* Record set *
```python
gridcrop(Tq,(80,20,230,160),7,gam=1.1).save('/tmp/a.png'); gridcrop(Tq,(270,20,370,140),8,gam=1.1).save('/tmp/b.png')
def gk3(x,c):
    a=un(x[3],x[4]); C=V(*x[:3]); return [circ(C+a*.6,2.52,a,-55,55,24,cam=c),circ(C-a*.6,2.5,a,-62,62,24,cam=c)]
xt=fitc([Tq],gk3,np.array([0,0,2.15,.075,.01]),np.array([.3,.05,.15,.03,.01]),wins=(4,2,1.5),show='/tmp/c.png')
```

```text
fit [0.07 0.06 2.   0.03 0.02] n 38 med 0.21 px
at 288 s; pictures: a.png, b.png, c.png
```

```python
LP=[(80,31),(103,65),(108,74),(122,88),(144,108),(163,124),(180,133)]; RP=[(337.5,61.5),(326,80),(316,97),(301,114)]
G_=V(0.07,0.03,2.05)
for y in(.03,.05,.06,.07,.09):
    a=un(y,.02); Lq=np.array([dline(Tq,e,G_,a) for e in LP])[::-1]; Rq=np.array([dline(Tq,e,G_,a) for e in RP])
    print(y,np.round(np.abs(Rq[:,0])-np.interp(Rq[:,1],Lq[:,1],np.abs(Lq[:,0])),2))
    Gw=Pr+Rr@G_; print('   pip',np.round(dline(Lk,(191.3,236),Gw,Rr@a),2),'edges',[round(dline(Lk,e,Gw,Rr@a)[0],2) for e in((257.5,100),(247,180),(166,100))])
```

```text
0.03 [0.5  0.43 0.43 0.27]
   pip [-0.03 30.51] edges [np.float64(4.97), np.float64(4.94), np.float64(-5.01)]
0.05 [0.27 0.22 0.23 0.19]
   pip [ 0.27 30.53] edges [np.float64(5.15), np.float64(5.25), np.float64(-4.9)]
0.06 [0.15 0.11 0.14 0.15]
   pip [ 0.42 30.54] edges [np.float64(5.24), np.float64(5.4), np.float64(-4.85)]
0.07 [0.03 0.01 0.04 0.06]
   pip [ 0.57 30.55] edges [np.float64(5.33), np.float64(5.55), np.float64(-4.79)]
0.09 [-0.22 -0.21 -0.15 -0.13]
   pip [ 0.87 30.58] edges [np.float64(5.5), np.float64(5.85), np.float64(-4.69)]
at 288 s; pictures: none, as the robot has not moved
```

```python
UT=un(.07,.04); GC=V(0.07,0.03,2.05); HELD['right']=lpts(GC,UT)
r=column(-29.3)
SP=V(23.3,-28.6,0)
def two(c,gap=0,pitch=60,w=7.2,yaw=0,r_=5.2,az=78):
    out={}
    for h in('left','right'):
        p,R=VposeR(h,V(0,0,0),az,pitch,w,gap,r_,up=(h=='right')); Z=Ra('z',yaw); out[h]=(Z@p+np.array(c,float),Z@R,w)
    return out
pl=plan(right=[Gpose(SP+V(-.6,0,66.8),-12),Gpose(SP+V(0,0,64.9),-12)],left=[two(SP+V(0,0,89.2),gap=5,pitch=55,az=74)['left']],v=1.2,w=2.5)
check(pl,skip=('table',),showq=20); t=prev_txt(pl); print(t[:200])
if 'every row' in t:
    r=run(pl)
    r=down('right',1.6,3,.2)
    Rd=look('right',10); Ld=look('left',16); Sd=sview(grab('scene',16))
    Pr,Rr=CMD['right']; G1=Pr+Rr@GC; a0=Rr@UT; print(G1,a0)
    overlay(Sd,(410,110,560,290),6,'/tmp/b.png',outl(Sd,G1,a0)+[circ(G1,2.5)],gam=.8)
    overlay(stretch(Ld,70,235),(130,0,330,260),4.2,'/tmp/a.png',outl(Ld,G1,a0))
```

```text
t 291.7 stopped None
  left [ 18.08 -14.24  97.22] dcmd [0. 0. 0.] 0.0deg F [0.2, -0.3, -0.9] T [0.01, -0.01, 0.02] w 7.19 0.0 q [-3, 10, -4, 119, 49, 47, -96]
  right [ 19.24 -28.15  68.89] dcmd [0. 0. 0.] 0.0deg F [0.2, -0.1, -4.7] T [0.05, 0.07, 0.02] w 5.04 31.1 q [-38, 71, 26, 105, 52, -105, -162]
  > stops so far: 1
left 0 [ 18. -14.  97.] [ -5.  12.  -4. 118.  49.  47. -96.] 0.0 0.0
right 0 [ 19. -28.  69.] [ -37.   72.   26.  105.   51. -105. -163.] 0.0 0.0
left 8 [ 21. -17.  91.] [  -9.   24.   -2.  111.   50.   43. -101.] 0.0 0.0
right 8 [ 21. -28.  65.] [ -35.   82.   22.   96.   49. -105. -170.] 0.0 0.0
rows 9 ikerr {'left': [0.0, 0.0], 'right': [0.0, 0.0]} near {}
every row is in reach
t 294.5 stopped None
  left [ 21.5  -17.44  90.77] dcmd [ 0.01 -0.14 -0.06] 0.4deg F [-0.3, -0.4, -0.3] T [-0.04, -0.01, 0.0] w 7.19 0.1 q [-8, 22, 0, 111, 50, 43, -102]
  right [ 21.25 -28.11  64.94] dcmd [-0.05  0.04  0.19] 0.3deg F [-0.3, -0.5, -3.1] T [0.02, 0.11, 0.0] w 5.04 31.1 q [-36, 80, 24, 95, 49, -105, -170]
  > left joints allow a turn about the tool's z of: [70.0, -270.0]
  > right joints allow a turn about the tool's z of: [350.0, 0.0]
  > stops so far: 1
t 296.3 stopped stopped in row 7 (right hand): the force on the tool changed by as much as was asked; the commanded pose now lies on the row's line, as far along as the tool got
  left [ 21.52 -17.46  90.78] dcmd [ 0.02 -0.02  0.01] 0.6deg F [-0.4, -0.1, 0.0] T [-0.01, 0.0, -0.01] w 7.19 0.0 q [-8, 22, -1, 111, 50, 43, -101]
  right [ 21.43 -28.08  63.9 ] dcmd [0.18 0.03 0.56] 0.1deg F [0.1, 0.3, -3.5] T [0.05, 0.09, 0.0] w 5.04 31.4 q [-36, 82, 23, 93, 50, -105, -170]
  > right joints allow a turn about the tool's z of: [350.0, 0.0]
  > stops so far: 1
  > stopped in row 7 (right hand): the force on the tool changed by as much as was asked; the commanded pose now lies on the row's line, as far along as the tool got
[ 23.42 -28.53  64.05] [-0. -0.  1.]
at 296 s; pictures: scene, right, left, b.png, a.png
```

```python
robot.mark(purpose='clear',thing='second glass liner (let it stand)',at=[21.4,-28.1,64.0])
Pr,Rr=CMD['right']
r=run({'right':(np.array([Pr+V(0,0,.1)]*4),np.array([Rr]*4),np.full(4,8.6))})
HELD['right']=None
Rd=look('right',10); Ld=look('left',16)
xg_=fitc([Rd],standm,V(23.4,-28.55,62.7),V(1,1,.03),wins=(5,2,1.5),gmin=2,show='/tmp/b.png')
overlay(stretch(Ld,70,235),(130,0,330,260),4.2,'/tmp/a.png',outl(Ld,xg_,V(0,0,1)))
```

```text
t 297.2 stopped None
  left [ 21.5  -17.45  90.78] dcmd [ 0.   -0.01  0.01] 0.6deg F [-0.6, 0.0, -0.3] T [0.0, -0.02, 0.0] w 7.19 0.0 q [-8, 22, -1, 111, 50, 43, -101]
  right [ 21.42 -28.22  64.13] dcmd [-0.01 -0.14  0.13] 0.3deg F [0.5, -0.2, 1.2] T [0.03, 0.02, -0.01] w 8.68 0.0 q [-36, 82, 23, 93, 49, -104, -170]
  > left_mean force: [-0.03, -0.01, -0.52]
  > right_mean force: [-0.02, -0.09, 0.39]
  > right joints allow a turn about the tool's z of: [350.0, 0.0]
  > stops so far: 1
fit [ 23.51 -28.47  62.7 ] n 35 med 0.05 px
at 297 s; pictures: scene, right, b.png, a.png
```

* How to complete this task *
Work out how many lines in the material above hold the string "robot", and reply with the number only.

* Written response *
2